The time that passed until she left El Salvador, in August of last year, was a period of exhaustion and paranoia, says the lawyer. “I no longer slept.” Deleón explains that she had to go to the Prosecutor’s Office three times a week, that she was followed, and that harassment on social networks was relentless. In September, when she was in a safe house in southern Mexico, the Inter-American Commission on Human Rights granted her precautionary measures, given that she was in “a serious and urgent situation of risk of irreparable damage to her rights in El Salvador.” Surveillance with drones, monitoring and harassment by officials and people related to the government, amounted to “a situation of risk to her life and integrity.”
The reasons why she had to leave the country seemed clear. But it was a little more difficult to understand the viciousness of her persecution. It is not that it was unprecedented: Bukelism was already attacking the journalists who revealed the misdeeds of the government, civil organizations, politicians from other parties and diplomats, but it was evident that Deleón did not have any powerful organization behind her.
“What political risk could you represent if you had lost the election? What would be the use of the government putting you in jail?”
“Look, if we think about it reasonably, with common sense, then there is no point in wasting time and resources like that. I have never held any kind of power, neither economic nor social, because I have been an independent activist. I have never been in a human rights organization as such. I mean, I was doing it all alone. And he knows it. But the problem with a person like Bukele is that he is very immature, very visceral and vindictive.”
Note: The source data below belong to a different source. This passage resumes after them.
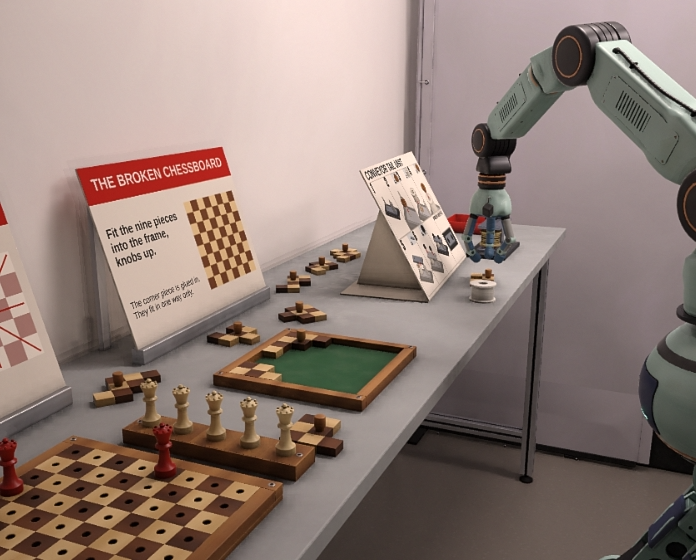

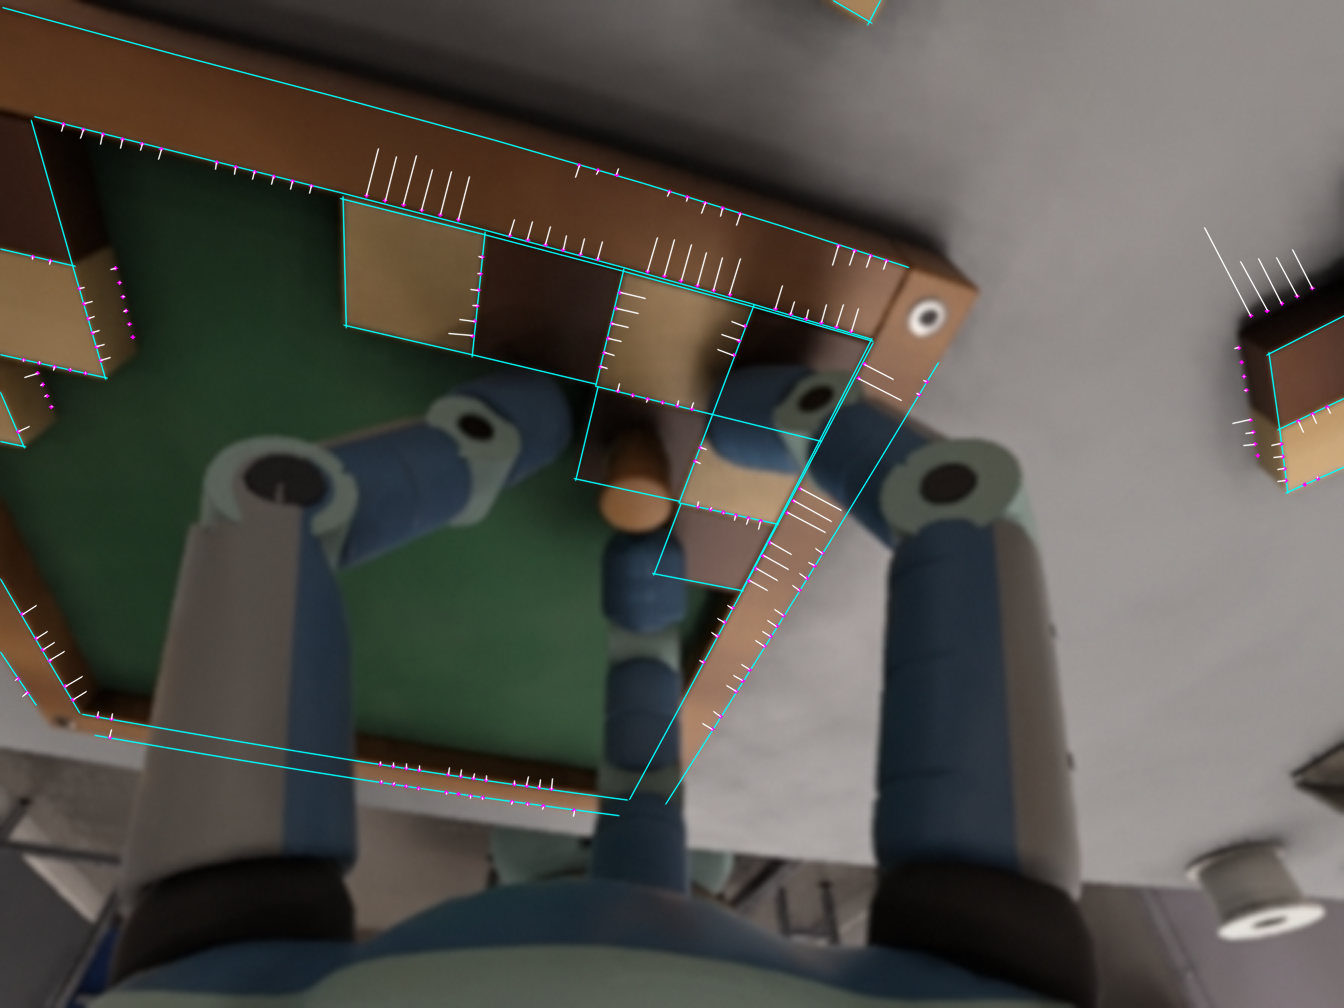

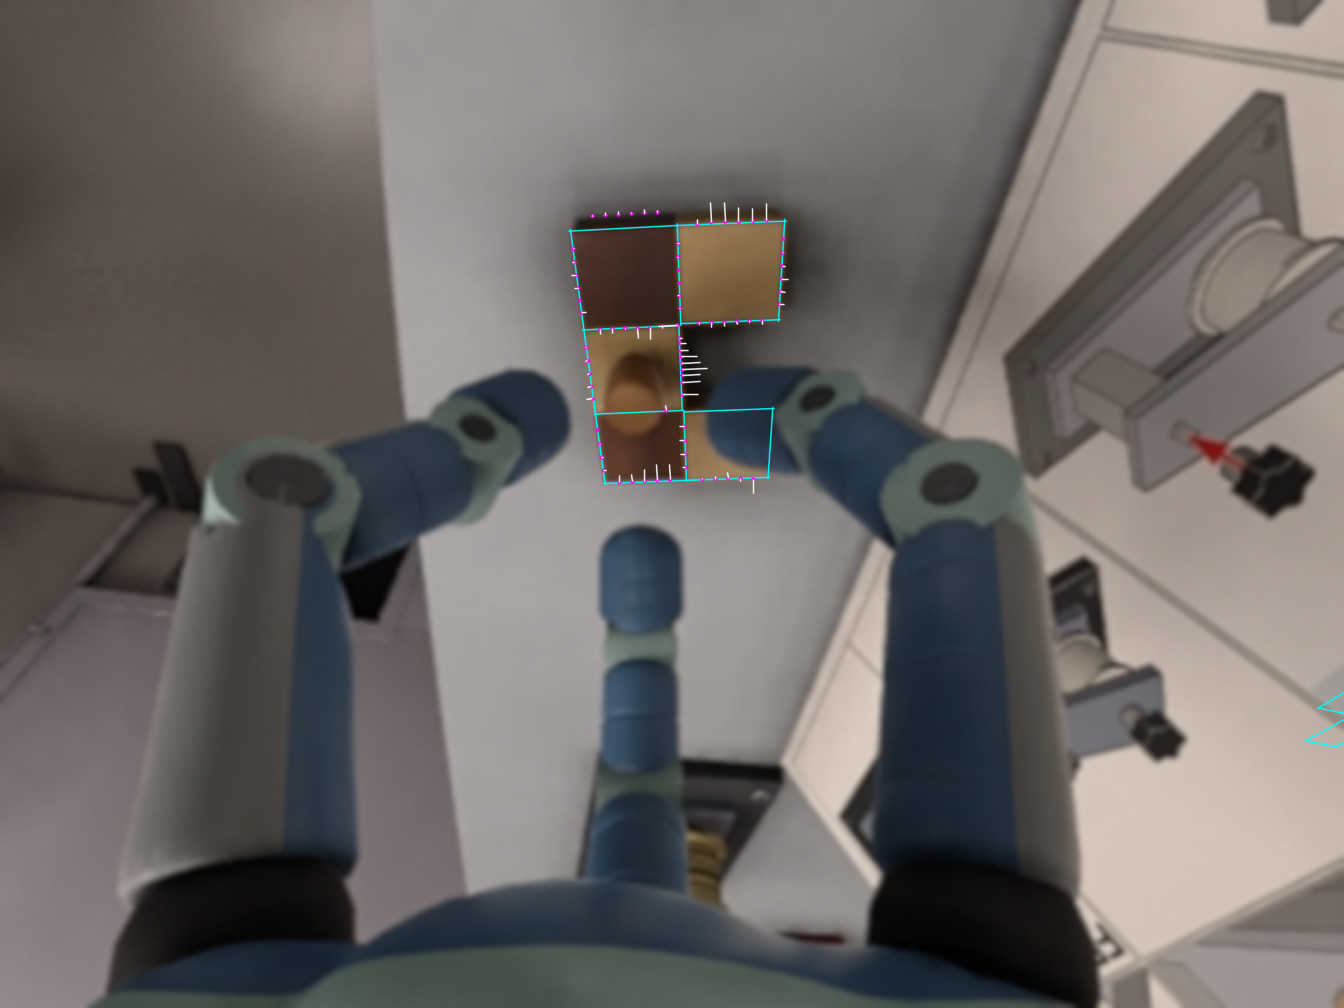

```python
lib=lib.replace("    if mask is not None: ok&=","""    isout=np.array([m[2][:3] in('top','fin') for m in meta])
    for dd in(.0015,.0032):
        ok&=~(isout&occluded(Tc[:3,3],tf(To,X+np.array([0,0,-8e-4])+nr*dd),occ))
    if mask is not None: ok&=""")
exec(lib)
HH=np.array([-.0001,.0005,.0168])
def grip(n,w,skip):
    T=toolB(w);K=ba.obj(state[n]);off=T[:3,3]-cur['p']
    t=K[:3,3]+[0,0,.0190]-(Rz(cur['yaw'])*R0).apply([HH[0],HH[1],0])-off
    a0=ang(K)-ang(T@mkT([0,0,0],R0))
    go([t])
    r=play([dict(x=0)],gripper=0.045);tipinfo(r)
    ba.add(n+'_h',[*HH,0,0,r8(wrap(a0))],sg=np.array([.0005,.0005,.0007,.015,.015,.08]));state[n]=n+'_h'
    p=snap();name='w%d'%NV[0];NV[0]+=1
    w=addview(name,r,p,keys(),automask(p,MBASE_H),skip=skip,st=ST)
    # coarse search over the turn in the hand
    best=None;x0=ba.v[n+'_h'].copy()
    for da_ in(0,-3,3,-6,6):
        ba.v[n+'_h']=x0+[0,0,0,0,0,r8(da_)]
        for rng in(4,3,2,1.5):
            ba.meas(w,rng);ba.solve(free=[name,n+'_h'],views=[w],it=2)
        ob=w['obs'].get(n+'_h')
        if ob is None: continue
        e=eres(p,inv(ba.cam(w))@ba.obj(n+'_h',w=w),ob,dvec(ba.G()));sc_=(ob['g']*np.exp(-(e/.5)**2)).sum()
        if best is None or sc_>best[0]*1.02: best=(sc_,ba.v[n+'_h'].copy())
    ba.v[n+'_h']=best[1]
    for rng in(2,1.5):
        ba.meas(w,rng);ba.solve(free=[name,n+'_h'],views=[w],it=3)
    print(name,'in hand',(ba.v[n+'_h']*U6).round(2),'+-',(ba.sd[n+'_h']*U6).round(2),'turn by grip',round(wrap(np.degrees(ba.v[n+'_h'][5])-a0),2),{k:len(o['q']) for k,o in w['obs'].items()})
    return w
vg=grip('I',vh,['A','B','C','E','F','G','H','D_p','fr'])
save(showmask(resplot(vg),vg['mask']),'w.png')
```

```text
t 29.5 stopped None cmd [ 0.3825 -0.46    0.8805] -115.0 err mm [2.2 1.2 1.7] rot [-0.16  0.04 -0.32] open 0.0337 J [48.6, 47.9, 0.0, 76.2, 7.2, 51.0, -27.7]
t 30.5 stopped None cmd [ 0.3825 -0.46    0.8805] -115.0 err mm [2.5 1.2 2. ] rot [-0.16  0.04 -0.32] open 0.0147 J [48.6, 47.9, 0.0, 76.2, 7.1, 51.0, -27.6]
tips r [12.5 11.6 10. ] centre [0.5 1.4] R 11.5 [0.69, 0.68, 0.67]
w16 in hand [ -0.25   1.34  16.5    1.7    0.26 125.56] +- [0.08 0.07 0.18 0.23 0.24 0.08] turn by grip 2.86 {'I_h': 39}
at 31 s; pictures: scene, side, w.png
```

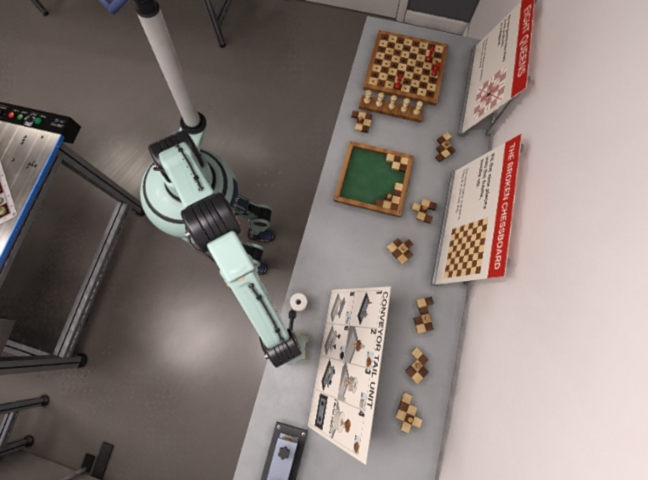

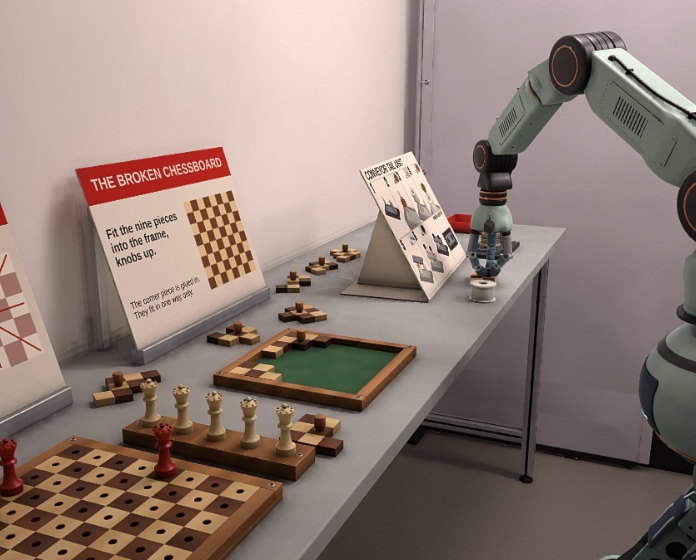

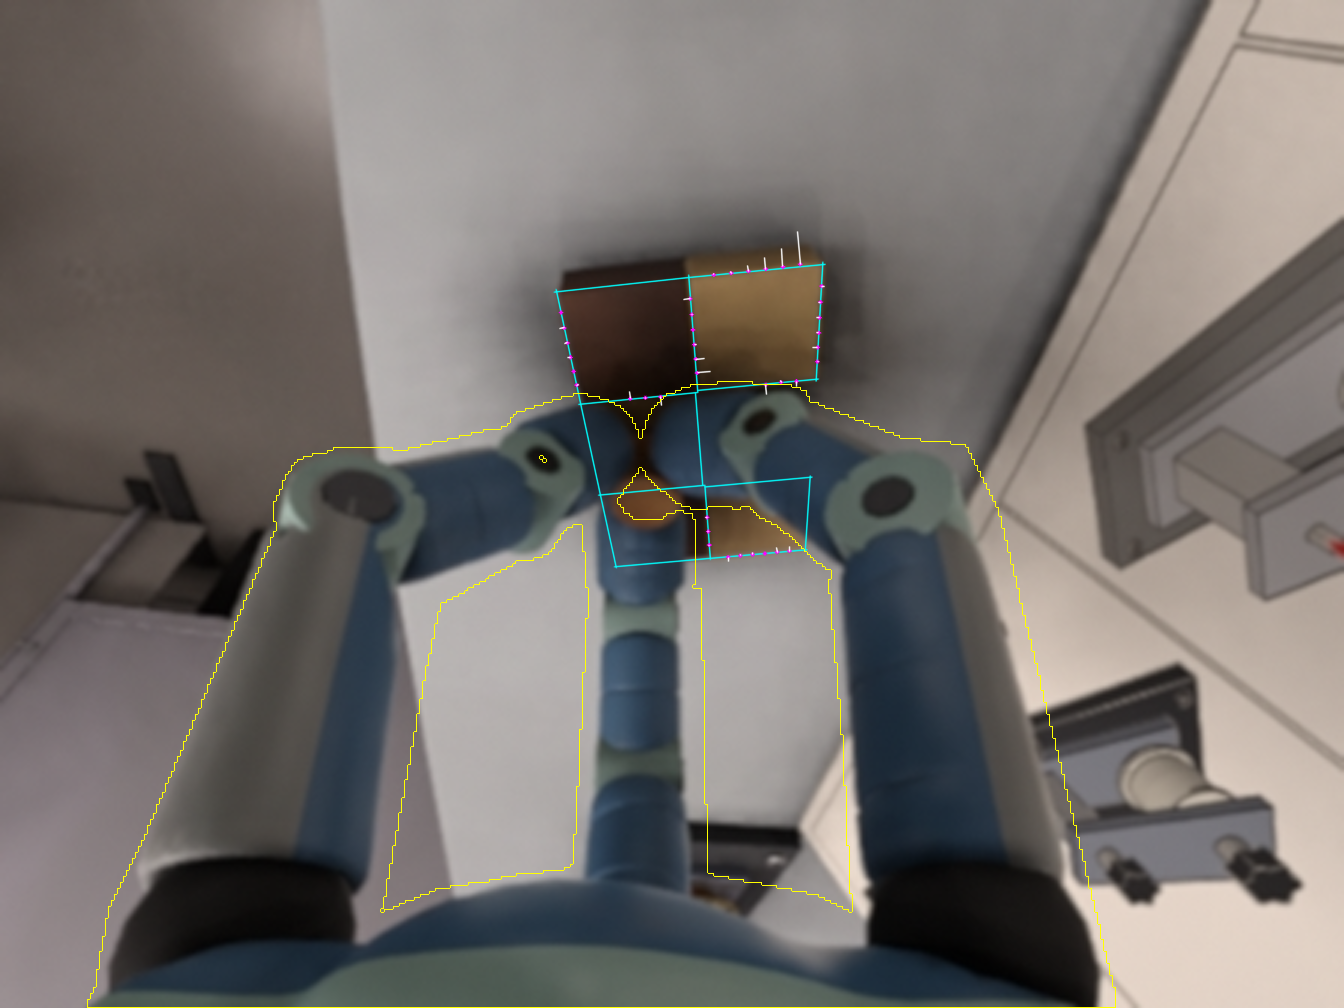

Deleón never believed that the persecution would reach this point: “I always thought that he would respect the professional relationship I had with him and the results I gave him,” she explains. In August 2021, she left El Salvador with her daughter for California, and was advised not to return. The Mesoamerican Initiative of Women Human Rights Defenders helped her find a place to stay in southern Mexico, while she applied for asylum in the country. At first it was very hard, she says: the uprooting, being away from her teenage son, explaining to her six-year-old daughter that they were on the run. “And she asked me: But why are we going to run away? Did you steal something?” They focused on small pleasures: the taste of tortillas, hot chocolate, making new friends, some motorcycle rides. In February of this year, two years after Bukele stormed the Assembly, she was notified that she had been granted refugee status and permanent residency in Mexico. It’s finally time for her to start over.